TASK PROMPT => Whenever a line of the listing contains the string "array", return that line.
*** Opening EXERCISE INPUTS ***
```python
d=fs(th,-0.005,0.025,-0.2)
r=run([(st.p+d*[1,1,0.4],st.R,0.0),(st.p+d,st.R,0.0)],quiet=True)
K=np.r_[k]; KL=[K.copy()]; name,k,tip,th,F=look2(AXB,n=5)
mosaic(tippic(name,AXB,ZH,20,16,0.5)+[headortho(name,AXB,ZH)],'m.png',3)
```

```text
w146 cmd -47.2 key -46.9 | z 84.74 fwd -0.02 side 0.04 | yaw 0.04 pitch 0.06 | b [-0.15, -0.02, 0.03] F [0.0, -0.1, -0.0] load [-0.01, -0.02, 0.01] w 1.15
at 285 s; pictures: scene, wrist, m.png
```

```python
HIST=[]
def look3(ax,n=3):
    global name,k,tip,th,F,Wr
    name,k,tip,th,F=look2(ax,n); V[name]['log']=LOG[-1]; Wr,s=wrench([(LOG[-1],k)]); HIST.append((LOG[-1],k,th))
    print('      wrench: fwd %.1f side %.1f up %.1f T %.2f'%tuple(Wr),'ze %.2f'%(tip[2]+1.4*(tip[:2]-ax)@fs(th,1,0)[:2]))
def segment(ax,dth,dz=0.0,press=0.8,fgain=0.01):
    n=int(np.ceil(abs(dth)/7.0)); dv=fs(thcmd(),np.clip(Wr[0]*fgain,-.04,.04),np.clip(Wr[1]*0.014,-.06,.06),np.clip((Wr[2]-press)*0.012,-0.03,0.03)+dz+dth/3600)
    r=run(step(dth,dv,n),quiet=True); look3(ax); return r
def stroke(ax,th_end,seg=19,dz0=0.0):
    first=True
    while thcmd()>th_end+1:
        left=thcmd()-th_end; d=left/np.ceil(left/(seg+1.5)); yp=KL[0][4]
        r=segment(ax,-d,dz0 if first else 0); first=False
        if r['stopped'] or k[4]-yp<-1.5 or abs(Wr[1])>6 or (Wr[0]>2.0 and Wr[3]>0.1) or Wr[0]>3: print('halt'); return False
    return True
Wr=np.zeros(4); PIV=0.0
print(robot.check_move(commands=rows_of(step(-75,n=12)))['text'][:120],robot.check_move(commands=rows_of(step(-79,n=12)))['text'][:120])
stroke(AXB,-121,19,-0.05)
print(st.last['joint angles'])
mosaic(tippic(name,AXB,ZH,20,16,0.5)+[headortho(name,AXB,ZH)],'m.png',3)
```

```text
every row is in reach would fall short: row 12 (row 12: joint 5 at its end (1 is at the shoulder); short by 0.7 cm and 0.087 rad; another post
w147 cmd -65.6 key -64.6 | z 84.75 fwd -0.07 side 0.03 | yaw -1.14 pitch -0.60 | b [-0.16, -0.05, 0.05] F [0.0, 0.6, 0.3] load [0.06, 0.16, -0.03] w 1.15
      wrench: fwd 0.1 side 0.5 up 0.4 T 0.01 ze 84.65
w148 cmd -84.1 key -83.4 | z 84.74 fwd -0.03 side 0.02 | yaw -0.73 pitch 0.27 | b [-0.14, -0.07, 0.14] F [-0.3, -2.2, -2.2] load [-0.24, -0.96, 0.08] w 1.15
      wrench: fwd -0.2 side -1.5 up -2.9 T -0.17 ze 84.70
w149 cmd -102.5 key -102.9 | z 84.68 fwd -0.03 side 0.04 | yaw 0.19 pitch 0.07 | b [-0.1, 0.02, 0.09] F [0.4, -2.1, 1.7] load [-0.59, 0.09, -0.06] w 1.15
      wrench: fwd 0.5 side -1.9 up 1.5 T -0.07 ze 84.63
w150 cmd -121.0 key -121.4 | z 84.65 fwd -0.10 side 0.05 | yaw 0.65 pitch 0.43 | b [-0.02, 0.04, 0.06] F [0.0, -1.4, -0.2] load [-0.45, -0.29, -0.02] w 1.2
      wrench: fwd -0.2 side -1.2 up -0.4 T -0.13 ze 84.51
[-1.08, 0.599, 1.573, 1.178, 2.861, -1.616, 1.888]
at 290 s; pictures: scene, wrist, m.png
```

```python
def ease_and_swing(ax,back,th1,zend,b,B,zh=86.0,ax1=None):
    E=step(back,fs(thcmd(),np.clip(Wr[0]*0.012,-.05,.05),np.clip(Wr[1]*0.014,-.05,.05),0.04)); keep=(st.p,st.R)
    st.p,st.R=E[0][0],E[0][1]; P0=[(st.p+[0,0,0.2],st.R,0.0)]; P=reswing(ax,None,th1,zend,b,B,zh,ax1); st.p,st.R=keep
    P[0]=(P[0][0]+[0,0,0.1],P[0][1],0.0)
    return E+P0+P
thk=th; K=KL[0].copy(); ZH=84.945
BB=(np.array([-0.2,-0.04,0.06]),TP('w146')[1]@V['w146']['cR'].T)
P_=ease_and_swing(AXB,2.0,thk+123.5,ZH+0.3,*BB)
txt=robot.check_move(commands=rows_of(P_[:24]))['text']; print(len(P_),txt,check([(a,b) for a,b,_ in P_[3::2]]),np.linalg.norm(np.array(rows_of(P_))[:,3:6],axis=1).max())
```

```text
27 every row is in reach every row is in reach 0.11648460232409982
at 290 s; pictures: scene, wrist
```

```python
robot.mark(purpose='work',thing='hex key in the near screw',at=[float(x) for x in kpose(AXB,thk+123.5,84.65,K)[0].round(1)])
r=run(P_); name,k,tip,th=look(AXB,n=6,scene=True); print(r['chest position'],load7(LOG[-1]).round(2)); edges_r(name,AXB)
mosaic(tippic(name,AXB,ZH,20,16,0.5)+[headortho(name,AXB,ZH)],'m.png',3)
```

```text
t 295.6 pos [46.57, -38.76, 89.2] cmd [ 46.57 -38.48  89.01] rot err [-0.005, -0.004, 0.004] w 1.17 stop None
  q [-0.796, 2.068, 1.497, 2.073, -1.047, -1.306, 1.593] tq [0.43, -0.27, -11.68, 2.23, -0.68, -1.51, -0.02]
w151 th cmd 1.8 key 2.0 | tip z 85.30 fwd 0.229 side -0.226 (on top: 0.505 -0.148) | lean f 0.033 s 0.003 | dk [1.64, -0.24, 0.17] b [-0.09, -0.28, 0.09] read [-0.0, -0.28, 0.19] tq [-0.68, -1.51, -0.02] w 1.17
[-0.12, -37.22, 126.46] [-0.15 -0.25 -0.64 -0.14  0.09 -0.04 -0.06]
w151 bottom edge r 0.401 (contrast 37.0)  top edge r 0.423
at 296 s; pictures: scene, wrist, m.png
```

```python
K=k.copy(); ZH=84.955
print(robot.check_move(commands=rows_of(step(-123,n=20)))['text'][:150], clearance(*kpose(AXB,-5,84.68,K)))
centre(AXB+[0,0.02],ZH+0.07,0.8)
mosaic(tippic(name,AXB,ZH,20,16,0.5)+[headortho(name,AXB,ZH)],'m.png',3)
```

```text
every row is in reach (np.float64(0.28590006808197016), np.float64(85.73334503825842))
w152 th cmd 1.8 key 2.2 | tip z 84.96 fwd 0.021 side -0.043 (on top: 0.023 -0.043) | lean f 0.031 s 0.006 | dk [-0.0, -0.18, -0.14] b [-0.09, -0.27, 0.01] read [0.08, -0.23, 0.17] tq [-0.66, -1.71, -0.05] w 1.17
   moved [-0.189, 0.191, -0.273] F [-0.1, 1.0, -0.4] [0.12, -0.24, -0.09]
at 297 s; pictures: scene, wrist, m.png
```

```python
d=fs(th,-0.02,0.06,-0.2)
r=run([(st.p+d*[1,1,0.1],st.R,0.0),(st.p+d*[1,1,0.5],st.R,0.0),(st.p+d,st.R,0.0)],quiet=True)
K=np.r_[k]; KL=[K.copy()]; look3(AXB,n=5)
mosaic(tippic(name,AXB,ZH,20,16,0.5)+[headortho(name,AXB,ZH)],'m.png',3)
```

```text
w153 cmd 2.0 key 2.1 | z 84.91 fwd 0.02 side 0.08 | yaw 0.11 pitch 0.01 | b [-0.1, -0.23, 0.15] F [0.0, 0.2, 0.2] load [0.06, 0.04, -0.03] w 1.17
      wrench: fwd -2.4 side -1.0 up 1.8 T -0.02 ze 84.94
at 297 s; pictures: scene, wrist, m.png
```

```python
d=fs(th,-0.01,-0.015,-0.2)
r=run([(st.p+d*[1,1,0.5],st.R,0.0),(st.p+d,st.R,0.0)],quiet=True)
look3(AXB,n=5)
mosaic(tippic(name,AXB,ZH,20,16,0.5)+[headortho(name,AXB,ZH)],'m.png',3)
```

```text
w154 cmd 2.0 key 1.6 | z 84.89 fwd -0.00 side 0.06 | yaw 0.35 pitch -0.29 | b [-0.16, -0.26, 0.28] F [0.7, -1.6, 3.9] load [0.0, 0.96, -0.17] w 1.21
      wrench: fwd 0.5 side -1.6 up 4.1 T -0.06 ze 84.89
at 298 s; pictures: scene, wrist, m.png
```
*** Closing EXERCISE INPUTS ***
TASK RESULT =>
BB=(np.array([-0.2,-0.04,0.06]),TP('w146')[1]@V['w146']['cR'].T)
txt=robot.check_move(commands=rows_of(P_[:24]))['text']; print(len(P_),txt,check([(a,b) for a,b,_ in P_[3::2]]),np.linalg.norm(np.array(rows_of(P_))[:,3:6],axis=1).max())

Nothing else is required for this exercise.